A vaccine that offers protection from kala-azar, a deadly infection that affects large numbers of poor people in eastern India as well as neighbouring Nepal and Bangladesh, could be developed by crippling the disease-causing organism’s ability to access a vital iron-containing molecule, according to research from a team of Indian scientists.
Kala-azar — or visceral leishmaniasis — is the most severe form of disease produced by the single-celled parasite, Leishmania . Several internal organs, such as the spleen, liver and bone marrow, get affected and the infection can be fatal if left untreated. The parasite spreads when an infected female sandfly feeds on humans.
The World Health Organisation estimates that five lakh cases of kala-azar, with around 50,000 deaths, could be occurring each year in the Indian subcontinent, parts of Africa, southern Europe as well as central and south America. Among parasitic diseases, only malaria kills more people.
Nearly one lakh people become infected annually in India, Bangladesh and Nepal, according to the WHO figures. In India, the disease is endemic in Bihar, Jharkhand, Uttar Pradesh and West Bengal.
Drugs to treat the infection are toxic and expensive, and drug resistance has grown. No vaccine has yet been licensed to prevent infection.
In their quest for a vaccine, the Indian scientists have taken advantage of the Leishmania parasite’s inability to synthesise a crucial iron-containing molecule, haem, that it needs. It therefore relies on pulling in its human victim’s haemoglobin, the molecule that allows red blood cells to carry oxygen all over the body. The parasite then breaks up the haemoglobin and makes use of the haem.
Amitabha Mukhopadhyay of the National Institute of Immunology in Delhi and others showed 14 years back that the parasite used a protein on its outer surface to attach and drag in the haemoglobin. This protein is known as the haemoglobin receptor.
Dr. Mukhopadhyay and his colleagues have now found that a vaccine aimed at this receptor was able to protect mice and hamsters from the parasite. Their work has just been published in Science Translational Medicine .

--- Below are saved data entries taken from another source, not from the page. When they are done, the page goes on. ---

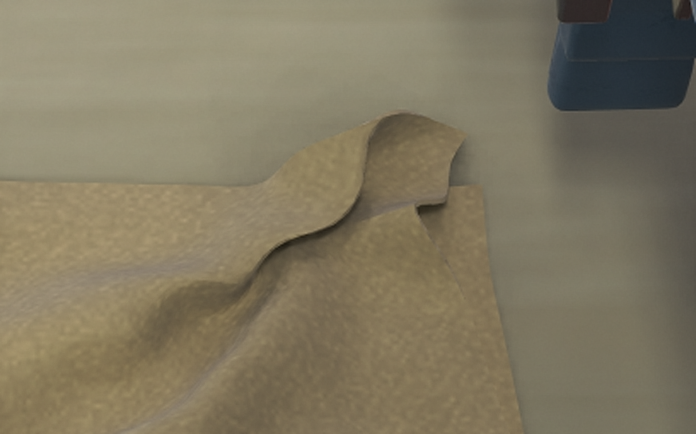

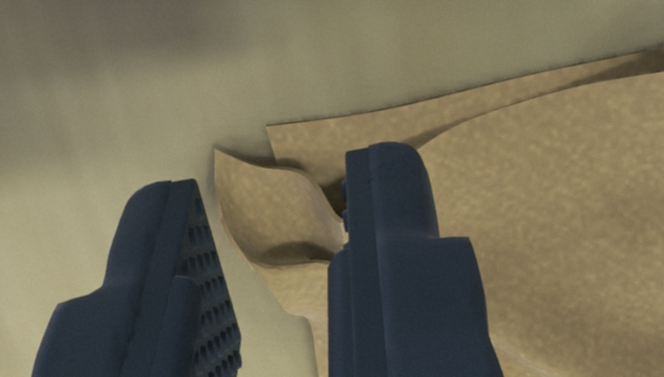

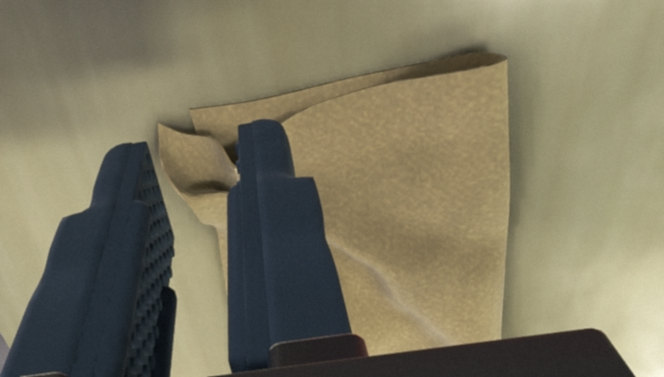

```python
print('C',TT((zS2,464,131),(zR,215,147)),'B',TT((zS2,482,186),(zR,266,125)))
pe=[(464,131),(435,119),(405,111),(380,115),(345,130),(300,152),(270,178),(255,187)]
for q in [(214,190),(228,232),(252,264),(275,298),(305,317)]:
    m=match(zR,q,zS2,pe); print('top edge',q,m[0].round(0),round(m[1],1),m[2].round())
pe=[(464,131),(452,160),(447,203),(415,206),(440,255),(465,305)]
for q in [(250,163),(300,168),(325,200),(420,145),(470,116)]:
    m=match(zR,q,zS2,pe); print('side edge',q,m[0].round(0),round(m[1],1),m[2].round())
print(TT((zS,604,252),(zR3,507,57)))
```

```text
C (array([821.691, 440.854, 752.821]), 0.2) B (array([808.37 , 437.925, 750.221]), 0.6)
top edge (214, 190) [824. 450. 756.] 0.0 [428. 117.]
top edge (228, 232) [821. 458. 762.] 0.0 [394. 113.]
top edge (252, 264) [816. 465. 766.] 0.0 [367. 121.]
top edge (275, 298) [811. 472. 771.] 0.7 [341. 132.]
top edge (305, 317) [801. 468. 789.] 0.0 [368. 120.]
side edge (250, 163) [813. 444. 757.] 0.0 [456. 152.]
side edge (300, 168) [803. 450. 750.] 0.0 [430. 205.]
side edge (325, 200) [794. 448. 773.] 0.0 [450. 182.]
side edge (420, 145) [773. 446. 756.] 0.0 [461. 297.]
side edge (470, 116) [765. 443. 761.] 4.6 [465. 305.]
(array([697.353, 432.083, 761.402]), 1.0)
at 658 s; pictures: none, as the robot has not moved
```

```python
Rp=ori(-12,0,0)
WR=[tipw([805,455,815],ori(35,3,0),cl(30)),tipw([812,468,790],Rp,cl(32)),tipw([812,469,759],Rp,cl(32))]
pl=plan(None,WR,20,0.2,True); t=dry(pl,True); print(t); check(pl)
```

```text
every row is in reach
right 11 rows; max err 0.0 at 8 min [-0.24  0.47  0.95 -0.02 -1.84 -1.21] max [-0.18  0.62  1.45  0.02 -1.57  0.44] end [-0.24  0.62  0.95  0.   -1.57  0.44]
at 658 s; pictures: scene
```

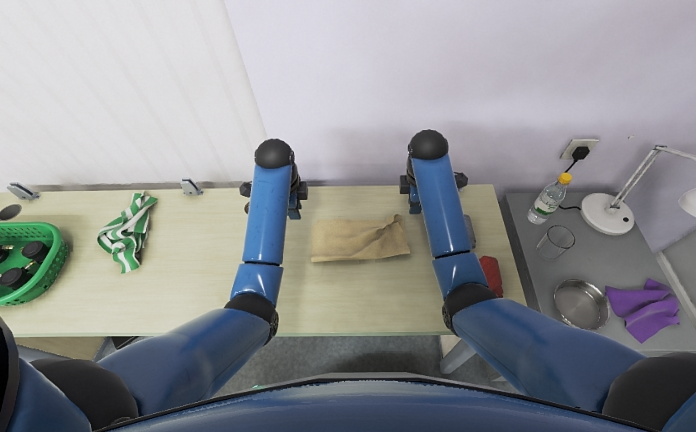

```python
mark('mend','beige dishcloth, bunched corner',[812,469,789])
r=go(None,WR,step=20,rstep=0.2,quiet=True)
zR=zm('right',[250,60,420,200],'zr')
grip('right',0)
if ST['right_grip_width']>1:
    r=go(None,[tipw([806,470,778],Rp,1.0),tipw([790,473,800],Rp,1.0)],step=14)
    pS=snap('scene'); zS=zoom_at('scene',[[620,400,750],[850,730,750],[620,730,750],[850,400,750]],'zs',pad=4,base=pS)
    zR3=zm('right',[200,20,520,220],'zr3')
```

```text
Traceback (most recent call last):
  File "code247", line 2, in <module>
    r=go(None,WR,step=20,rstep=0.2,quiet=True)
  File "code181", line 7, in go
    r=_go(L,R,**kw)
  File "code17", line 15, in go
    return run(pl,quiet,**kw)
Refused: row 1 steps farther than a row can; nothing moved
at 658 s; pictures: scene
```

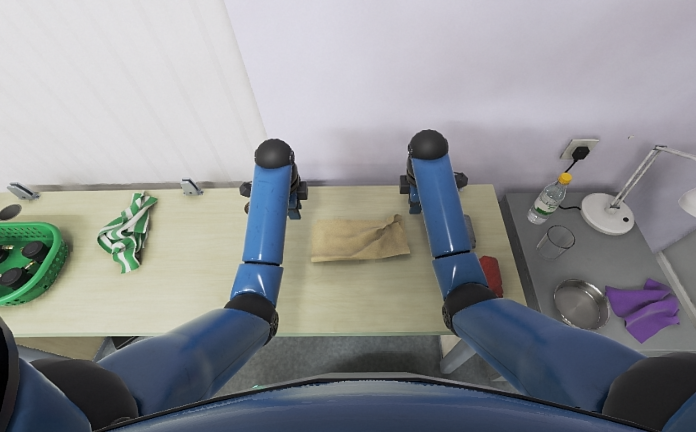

The scientists made the vaccine by putting genetic information for the haemoglobin receptor into a strip of DNA. This DNA was then injected into the muscles of mice and hamsters. Muscle cells took up the DNA and produced the receptor protein. The protein generated a range of protective immune responses in the animals, including the production of antibodies that could block the haemoglobin receptor when the actual parasite turned up. The parasite was thus prevented from getting the haemoglobin it needed to survive.
When animals immunised in this fashion were subsequently injected with virulent strains of Leishmania donovani , they had far fewer parasites in the liver and spleen than those that had not been vaccinated. In the case of hamsters, all vaccinated animals remained healthy after being administered lethal doses of the parasite while unvaccinated ones died.
As the haemoglobin receptor was very similar across various Leishmania species, the vaccine might provide protection against all forms of leishmaniasis, said Dr. Mukhopadhyay in an email. But this needed experimental validation, he cautioned.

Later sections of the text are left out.